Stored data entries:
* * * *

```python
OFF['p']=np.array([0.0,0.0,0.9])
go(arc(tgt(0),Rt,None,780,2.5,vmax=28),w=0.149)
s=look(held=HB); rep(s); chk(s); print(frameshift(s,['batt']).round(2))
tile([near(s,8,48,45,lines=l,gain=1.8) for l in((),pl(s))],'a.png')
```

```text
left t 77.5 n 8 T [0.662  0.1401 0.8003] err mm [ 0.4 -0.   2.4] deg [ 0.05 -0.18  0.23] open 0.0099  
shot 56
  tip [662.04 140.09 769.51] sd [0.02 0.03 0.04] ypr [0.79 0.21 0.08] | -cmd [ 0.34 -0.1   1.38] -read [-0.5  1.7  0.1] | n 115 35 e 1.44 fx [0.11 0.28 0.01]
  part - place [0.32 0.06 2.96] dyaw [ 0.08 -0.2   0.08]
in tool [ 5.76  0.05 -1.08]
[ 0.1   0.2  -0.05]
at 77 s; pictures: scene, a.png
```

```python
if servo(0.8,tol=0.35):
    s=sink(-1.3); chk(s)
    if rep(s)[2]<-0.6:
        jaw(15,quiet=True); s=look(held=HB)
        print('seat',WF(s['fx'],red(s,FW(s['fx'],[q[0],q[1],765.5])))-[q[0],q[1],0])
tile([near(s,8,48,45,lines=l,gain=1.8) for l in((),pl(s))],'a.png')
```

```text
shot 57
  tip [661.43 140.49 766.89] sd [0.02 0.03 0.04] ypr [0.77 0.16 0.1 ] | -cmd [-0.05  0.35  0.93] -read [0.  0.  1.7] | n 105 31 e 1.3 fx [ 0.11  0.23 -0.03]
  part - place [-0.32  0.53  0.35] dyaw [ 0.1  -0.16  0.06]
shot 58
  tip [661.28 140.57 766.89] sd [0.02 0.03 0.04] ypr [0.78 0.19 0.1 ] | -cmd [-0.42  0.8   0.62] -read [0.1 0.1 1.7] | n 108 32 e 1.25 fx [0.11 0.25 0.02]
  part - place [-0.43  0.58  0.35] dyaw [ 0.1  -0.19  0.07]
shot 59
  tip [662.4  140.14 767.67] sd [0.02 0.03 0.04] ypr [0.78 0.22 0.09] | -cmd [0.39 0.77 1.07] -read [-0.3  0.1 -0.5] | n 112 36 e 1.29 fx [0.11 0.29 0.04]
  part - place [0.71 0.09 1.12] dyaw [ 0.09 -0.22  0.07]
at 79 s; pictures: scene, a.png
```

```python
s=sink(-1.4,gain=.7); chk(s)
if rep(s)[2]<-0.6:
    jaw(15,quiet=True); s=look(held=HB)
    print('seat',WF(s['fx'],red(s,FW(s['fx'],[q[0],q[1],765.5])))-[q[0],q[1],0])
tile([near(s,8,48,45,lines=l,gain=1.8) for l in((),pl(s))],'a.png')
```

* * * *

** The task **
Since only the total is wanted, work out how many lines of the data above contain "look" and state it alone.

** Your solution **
3